Multi-pass analysis is an advanced feature that performs two separate complexity analyses on your code to distinguish between genuine logical complexity and complexity artifacts introduced by code formatting. By comparing raw and normalized versions of your code, debtmap can attribute complexity to specific sources and provide actionable insights for refactoring.

Overview

Traditional complexity analysis treats all code as-is, which means formatting choices like multiline expressions, whitespace, and indentation can artificially inflate complexity metrics.
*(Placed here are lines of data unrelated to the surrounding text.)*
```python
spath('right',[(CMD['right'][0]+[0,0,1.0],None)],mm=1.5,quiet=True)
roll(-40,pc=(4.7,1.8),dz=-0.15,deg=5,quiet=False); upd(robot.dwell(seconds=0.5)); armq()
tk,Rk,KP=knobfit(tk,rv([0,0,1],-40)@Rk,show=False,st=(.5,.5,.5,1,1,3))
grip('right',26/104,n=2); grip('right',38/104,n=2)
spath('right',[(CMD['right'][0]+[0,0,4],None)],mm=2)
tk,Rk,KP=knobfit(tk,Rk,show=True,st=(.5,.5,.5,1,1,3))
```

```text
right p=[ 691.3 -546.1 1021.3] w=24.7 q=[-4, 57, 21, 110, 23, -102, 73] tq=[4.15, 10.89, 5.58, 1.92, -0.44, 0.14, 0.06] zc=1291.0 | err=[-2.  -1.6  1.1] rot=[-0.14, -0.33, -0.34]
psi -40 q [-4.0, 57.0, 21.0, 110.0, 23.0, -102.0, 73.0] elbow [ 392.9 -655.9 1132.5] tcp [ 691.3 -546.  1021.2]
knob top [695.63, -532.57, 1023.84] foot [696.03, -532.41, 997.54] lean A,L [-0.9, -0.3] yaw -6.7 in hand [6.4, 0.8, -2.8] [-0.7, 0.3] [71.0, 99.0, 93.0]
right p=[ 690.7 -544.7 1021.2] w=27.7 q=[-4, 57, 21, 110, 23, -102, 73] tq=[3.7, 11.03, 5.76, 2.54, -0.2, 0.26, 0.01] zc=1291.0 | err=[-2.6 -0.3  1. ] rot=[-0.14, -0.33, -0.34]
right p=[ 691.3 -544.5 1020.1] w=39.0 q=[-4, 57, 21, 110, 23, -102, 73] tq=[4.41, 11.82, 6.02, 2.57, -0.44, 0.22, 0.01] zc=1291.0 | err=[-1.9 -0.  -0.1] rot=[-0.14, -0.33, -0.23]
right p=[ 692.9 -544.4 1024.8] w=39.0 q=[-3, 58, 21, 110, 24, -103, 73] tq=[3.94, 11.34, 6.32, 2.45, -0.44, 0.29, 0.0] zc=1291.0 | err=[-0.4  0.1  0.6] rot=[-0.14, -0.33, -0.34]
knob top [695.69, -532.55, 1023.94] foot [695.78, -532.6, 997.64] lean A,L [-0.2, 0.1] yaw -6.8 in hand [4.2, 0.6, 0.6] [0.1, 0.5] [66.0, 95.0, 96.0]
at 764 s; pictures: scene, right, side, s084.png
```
Multi-pass analysis solves this problem by:

1. Raw Analysis - Measures complexity of code exactly as written
2. Normalized Analysis - Measures complexity after removing formatting artifacts
3. Attribution - Compares the two analyses to identify complexity sources

The difference between raw and normalized complexity reveals how much “complexity” comes from formatting versus genuine logical complexity from control flow, branching, and nesting.

How It Works

Two-Pass Analysis Process

┌─────────────┐
│  Raw Code   │
└──────┬──────┘
       │
       ├─────────────────────┐
       │                     │
       ▼                     ▼
┌──────────────┐    ┌────────────────────┐
│ Raw Analysis │    │ Normalize Formatting│
└──────┬───────┘    └─────────┬──────────┘
       │                      │
       │                      ▼
       │            ┌──────────────────────┐
       │            │ Normalized Analysis  │
       │            └─────────┬────────────┘
       │                      │
       └──────────┬───────────┘
                  ▼
         ┌──────────────────┐
         │ Attribution      │
         │ Engine           │
         └─────────┬────────┘
                   │
         ┌─────────┴──────────┐
         │                    │
         ▼                    ▼
┌─────────────────┐  ┌─────────────────┐
│ Insights        │  │ Recommendations │
└─────────────────┘  └─────────────────┘

Raw Analysis examines your code as-is, capturing all complexity including:

• Logical control flow (if, loops, match, try/catch)
• Function calls and closures
• Formatting artifacts (multiline expressions, whitespace, indentation)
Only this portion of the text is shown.